Les rues de la plupart des grandes agglomérations irakiennes ont été le théâtre de manifestations de liesse. Explosions, voitures piégées et tueries ne semblaient soudain qu’un mauvais souvenir – les gens ont saisi avec avidité cette occasion de célébrer pour une fois la vie.

Près de deux millions d’Irakiens ont cherché refuge en Syrie et en Jordanie au cours des quatre dernières années. Cet afflux massif, représentant une augmentation de la population de plus de 8 pour 100 en Syrie et de près de 15 pour 100 en Jordanie, a mis à rude épreuve les systèmes de santé, d’éducation, d’approvisionnement en eau et autres services publics des pays d’accueil, et les prix des biens de consommation courante et de l’immobilier ont enregistré de très fortes hausses.

Près de 750 000 personnes chassées de leurs foyers par la violence ont, comme Ammar, trouvé asile en Jordanie. Dans ce pays comme en Syrie, la Fédération internationale aide les organisations du Croissant-Rouge à renforcer leurs capacités sanitaires et médicales afin d’alléger la pression subie par les services de santé publique. Les deux Sociétés nationales travaillent également en coopération avec les agences des Nations unies ainsi qu’avec des ONG locales et internationales.

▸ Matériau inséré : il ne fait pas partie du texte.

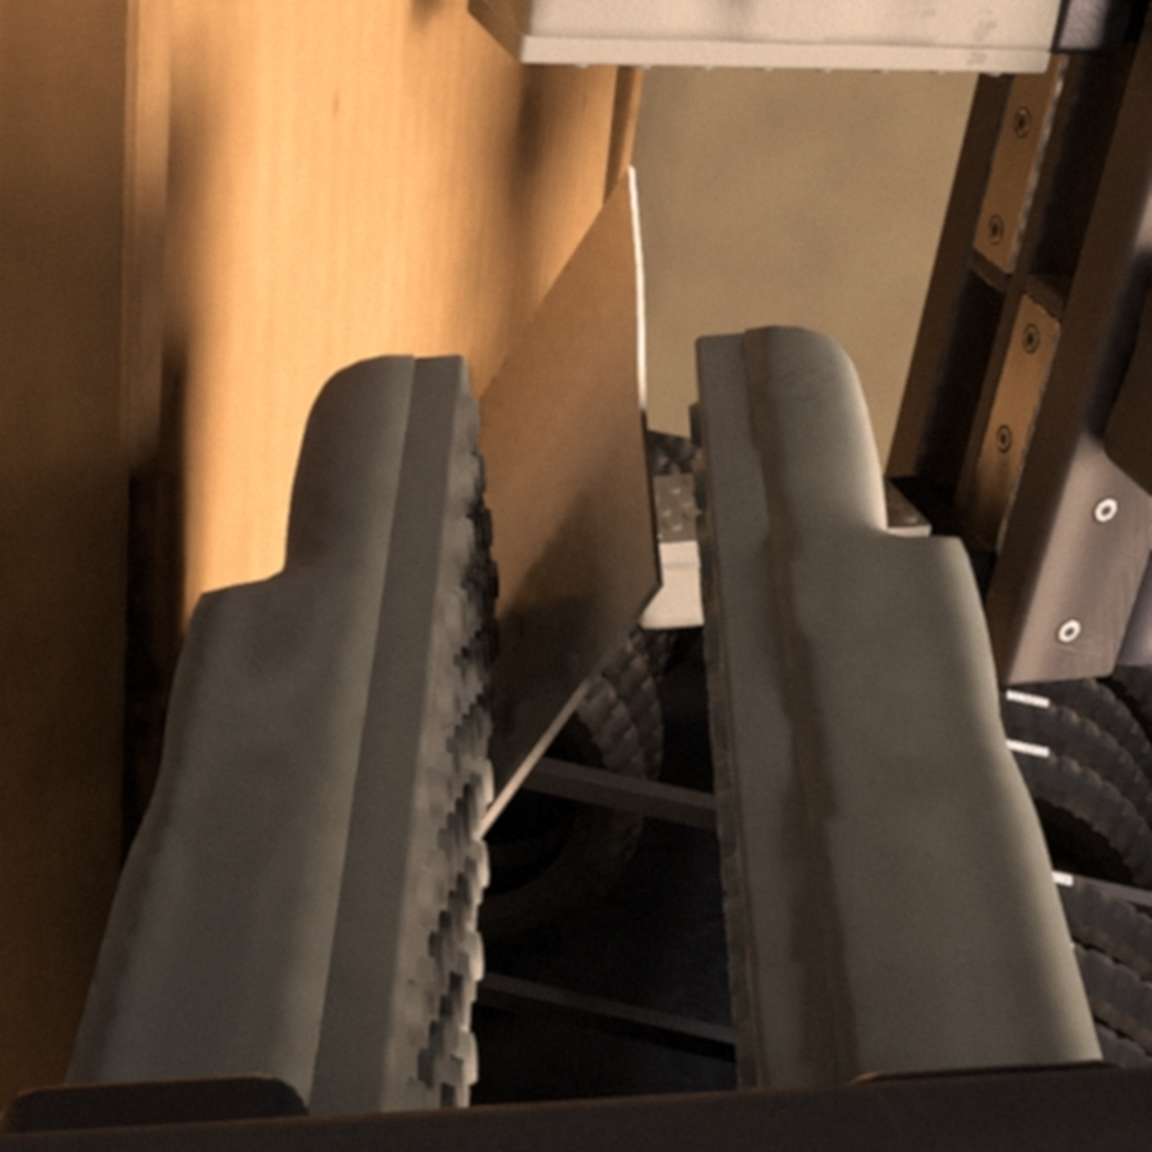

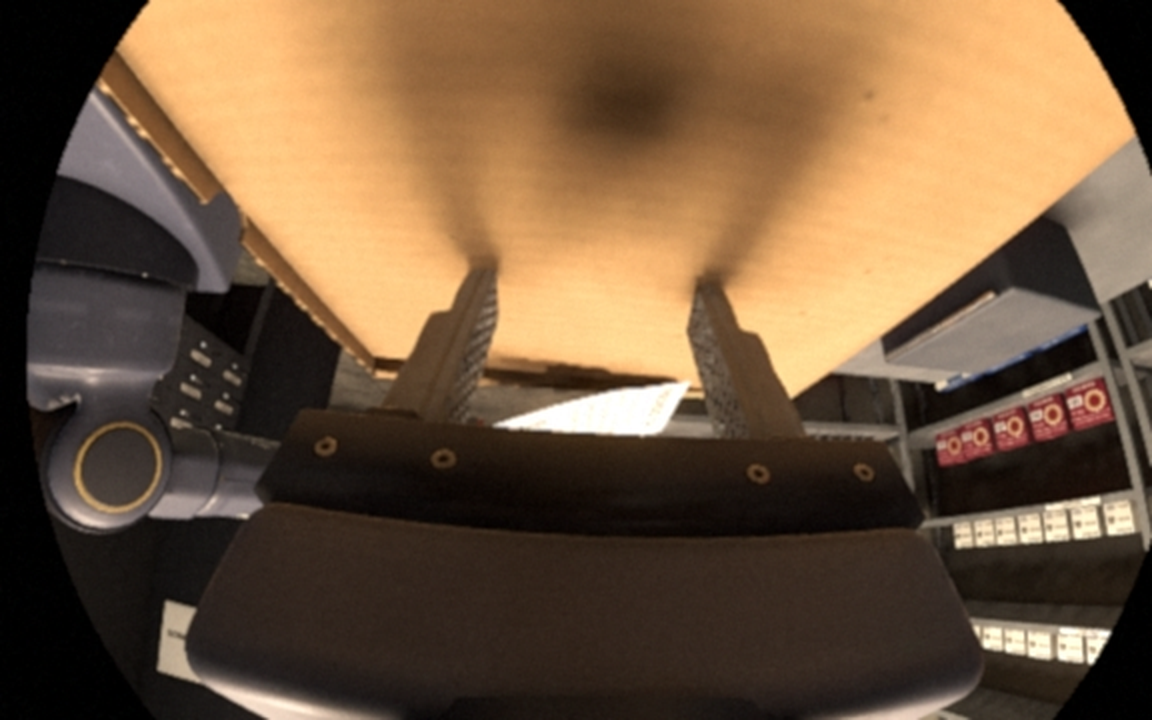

En avril, la Fédération internationale avait lancé un appel d’urgence d’un montant de 18,2 millions de francs suisses (USD 15 millions / EUR 11,1 millions) en vue de financer des programmes de santé et de soutien psychologique mis en oeuvre par le Croissant-Rouge au bénéfice de quelque 60 000 familles réfugiées en Syrie et de près de 40 000 familles réfugiées en Jordanie.

La première de cinq nouvelles cliniques ouvrira très prochainement ses portes dans un quartier déshérité d’Amman où résident de nombreux Irakiens. Outre des traitements médicaux de base, elle offrira des soins dentaires et des services de laboratoire. Les patients nécessitant des traitements plus sophistiqués seront adressés au proche hôpital du Croissant-Rouge jordanien.

D’autres programmes ont été mis en place par les deux Sociétés nationales.
En Jordanie, cela inclut un partenariat avec Médecins Sans Frontières (MSF) au profit d’Irakiens nécessitant des soins orthopédiques, des opérations de chirurgie reconstructive du visage et des traitements pour brûlures graves. Une cinquantaine de patients par mois devraient bénéficier de ce projet qui comprend la prise en charge de tous les frais afférents – transport, hôtel et autres dépenses courantes.

Ammar, victime d’un double attentat à la voiture piégée à Bagdad, a déjà subi huit interventions chirurgicales visant à extraire les éclats d’obus et à reconstruire la jambe lésée grâce à des greffes osseuses. “Il faudra trois à huit mois pour que la guérison soit complète”, explique le docteur Ali, son chirurgien irakien. “La bonne nouvelle, c’est qu’il pourra marcher normalement.” Les patients sont adressés à son service par des médecins vivant dans les différentes régions de l’Irak.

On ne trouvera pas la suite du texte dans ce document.